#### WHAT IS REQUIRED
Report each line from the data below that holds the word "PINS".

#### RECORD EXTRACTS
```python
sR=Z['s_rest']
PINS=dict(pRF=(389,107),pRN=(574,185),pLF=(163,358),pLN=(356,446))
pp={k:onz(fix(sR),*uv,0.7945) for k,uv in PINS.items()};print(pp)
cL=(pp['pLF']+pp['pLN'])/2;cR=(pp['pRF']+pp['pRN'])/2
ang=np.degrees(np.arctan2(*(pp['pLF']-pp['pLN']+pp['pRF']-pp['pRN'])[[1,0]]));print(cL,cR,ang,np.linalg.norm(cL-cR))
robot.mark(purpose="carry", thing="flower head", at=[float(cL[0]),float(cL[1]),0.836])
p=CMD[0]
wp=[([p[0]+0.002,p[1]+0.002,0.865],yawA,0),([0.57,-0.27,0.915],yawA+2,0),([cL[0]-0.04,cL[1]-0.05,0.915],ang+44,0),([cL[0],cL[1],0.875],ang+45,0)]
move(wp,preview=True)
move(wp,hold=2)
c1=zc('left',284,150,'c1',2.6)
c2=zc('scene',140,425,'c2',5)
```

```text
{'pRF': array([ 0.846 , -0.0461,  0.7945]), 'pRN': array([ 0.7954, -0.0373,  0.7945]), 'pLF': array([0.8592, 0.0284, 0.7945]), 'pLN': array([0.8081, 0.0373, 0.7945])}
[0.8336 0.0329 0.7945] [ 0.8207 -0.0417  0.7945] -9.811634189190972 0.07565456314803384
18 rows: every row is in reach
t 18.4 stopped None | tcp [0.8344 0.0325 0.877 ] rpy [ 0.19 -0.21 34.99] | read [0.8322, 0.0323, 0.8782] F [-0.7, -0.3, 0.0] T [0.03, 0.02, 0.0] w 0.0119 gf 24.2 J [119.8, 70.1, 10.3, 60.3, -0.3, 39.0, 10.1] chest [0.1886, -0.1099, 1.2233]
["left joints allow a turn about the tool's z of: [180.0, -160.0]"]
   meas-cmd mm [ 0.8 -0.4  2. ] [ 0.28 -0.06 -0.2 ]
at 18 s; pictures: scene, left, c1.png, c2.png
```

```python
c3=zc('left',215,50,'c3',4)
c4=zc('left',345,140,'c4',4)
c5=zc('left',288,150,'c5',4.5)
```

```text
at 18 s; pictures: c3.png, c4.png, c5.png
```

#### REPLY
PINS=dict(pRF=(389,107),pRN=(574,185),pLF=(163,358),pLN=(356,446))
pp={k:onz(fix(sR),*uv,0.7945) for k,uv in PINS.items()};print(pp)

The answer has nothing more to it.